‘Under the Stars’ author Beatriz Williams talks shipwrecks, poetry and football
By design, Beatriz Williams lives mostly in the past.
“I feel more comfortable in the past than in the present day,” the New York Times bestselling-author said, speaking in August from the lush backyard of her Connecticut home.

She’s now in the midst cross-country tour forher latest book “Under the Stars,” which will bring her to the Coronado Public Library on Monday and a lunch event with Warwick’s bookstore on Tuesday.
Williams has written dozens of historical fiction novels, featuring characters from America’s Gilded Age in the late 1800s to the tumultuous Cold War in the late 1940s.
“Under the Stars,” published July 29, follows two timelines: one in 1846, the other in 2024. It is set on the fictional Winthrop Island in New England, and features a disgruntled daughter and her famous mother who are connected to a young woman on a steamboat from 200 years in the past. The island in the novel was inspired by Fishers Island in New York, where the very real steamship Atlantic went adrift and veered into the rocky shore in 1846, resulting in an estimated loss of 50 lives — which is the central event in Williams’ novel.
Williams recently answered several questions about “Under the Stars” and other projects. These are excerpts from that conversation.
Q: Where did the initial idea for this novel come from?
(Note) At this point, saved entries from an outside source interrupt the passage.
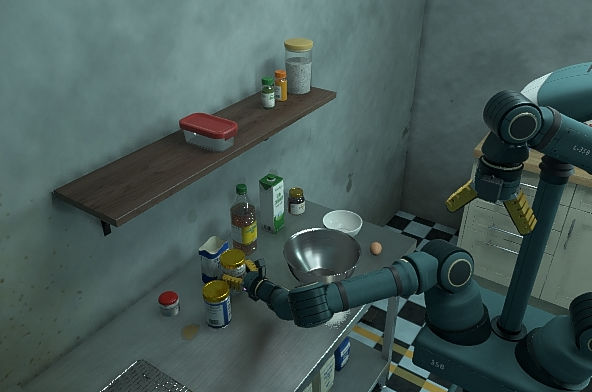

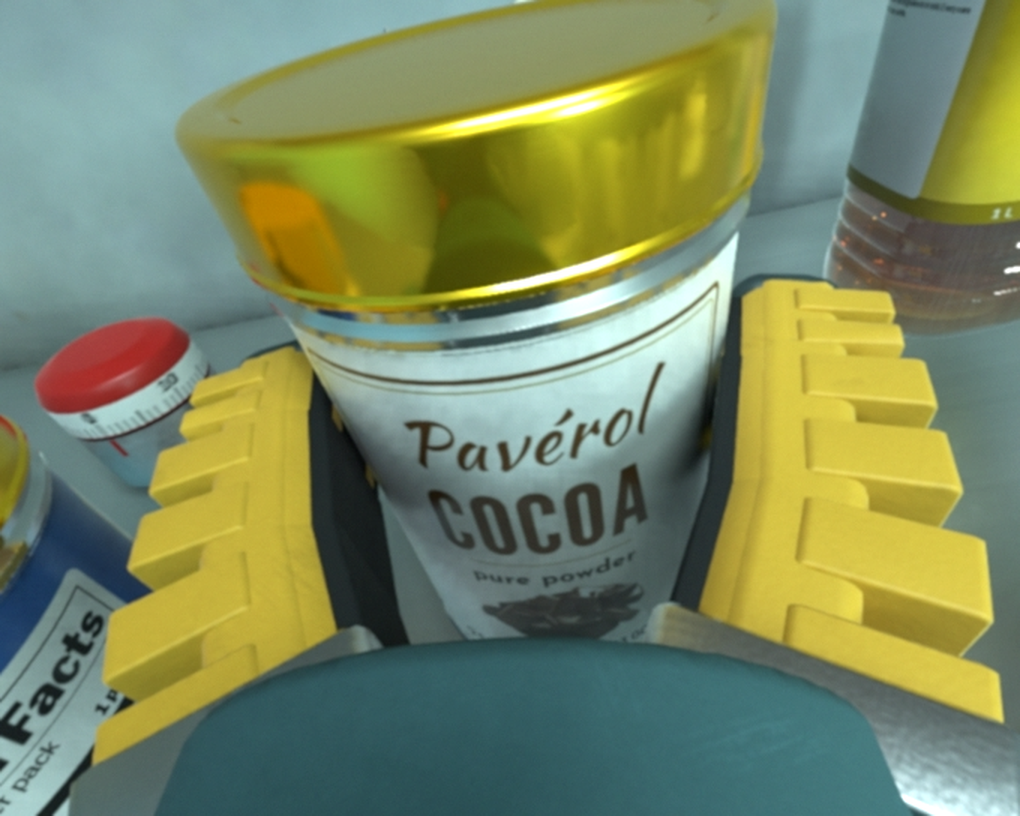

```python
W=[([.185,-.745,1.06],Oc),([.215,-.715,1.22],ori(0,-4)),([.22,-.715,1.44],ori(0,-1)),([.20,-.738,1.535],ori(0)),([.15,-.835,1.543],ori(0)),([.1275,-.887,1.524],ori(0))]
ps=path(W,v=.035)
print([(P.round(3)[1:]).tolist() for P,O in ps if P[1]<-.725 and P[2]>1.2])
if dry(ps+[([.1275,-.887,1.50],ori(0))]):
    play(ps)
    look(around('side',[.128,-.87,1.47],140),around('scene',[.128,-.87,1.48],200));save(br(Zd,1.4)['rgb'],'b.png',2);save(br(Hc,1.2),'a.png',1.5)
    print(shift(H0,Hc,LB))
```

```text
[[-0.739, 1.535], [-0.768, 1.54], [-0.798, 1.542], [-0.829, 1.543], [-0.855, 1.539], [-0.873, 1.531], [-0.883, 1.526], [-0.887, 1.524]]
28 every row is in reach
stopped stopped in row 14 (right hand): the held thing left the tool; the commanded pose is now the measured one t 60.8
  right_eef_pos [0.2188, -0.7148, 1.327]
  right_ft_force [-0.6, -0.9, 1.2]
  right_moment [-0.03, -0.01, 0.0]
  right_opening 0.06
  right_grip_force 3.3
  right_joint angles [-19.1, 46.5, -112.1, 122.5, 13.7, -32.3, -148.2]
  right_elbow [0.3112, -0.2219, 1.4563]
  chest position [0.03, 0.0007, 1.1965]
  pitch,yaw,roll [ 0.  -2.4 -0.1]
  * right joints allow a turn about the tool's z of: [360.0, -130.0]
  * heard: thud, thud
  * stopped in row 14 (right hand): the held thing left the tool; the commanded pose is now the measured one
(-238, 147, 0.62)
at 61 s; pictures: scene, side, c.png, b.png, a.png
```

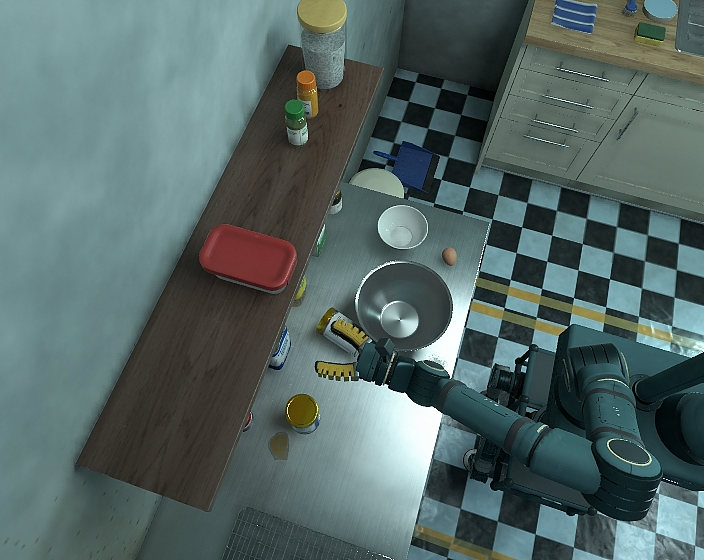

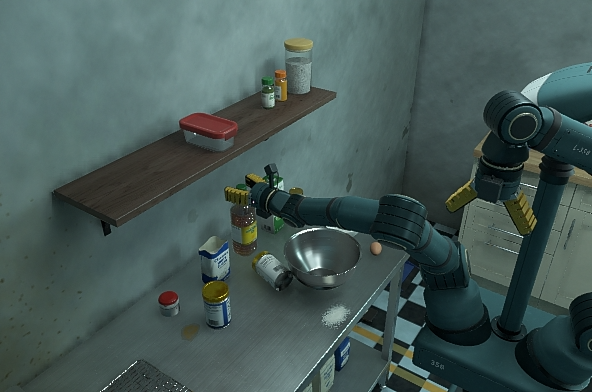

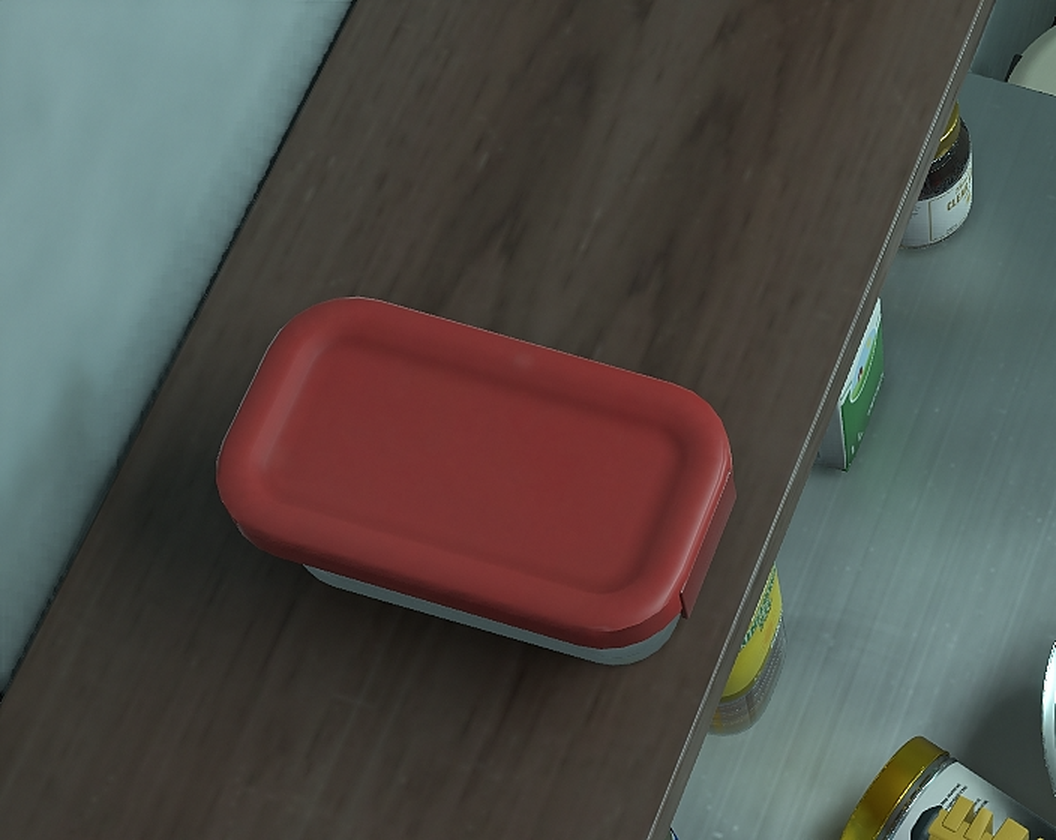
A: This is my fourth novel that I’ve set on Winthrop Island, loosely inspired by the real-life Fishers Island. It’s a very discreet island. I like to say that it’s a bit like “Fight Club” — the first rule of Fishers Island is, we don’t talk about Fishers Island. There’s a theme that runs through all of my books, which is this dialogue between past and present. I’m a history nerd, a history native. Most people would probably agree I feel more comfortable in the past than in the present day. What really interests me is how the choices and the mistakes, the actions that our earlier generations took, kind of reverberate down the generations to affect us in ways seen and unseen. So I was like, OK, if we’re going to return to Winthrop in the modern day, we need to find an interesting historical incident that happened that reverberated down a generation. I discovered this long forgotten but very dramatic steamship accident, the wreck of the steamship Atlantic.
Q: In part one, you introduce one of the main characters, writing: “You will not find my name on any list of passengers aboard the final voyage of the steamship Atlantic, either among the survivors or those who perished. No trace of a woman called Providence Dare exists beyond Thanksgiving of 1846. Nor shall it, except for these pages you now hold in your hands.” So, who is Providence? Is she a real person?
A: She’s a fictional figure. I have a rather large imagination. In the case of Providence Dare, she is a housemaid employed by a very prominent yet fictional artist. He is kind of loosely inspired by this wonderful biography I read about Longfellow, the poet, who is now very, very much forgotten. But I decided I needed some tension on board this ship. So, Providence has fled her household after her employer, the artist, has been found dead at the bottom of a flight of stairs. She’s going to start a new life elsewhere, under a new name. But also on board the ship that night is this detective who is charged with apprehending Providence. So there’s this kind of cat and mouse game that goes on.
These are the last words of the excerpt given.